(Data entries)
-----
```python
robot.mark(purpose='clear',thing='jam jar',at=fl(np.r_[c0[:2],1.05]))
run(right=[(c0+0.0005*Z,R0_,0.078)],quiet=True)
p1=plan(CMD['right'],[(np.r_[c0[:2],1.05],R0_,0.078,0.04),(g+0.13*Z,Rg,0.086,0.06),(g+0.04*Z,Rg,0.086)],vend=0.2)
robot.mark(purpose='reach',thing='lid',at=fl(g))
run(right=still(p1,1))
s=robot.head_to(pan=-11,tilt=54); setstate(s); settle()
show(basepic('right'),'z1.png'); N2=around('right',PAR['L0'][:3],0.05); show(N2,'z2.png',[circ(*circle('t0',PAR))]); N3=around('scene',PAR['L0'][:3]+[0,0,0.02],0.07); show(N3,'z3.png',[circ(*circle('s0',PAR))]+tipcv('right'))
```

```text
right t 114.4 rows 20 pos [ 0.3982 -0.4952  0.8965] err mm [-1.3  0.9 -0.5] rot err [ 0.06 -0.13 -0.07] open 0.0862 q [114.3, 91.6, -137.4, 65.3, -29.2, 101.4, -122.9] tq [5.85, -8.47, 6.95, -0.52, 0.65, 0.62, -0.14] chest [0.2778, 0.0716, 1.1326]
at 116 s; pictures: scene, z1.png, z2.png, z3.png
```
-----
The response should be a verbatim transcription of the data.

```python
robot.mark(purpose='clear',thing='jam jar',at=fl(np.r_[c0[:2],1.05]))
run(right=[(c0+0.0005*Z,R0_,0.078)],quiet=True)
p1=plan(CMD['right'],[(np.r_[c0[:2],1.05],R0_,0.078,0.04),(g+0.13*Z,Rg,0.086,0.06),(g+0.04*Z,Rg,0.086)],vend=0.2)
robot.mark(purpose='reach',thing='lid',at=fl(g))
run(right=still(p1,1))
s=robot.head_to(pan=-11,tilt=54); setstate(s); settle()
show(basepic('right'),'z1.png'); N2=around('right',PAR['L0'][:3],0.05); show(N2,'z2.png',[circ(*circle('t0',PAR))]); N3=around('scene',PAR['L0'][:3]+[0,0,0.02],0.07); show(N3,'z3.png',[circ(*circle('s0',PAR))]+tipcv('right'))
```

```text
right t 114.4 rows 20 pos [ 0.3982 -0.4952  0.8965] err mm [-1.3  0.9 -0.5] rot err [ 0.06 -0.13 -0.07] open 0.0862 q [114.3, 91.6, -137.4, 65.3, -29.2, 101.4, -122.9] tq [5.85, -8.47, 6.95, -0.52, 0.65, 0.62, -0.14] chest [0.2778, 0.0716, 1.1326]
at 116 s; pictures: scene, z1.png, z2.png, z3.png
```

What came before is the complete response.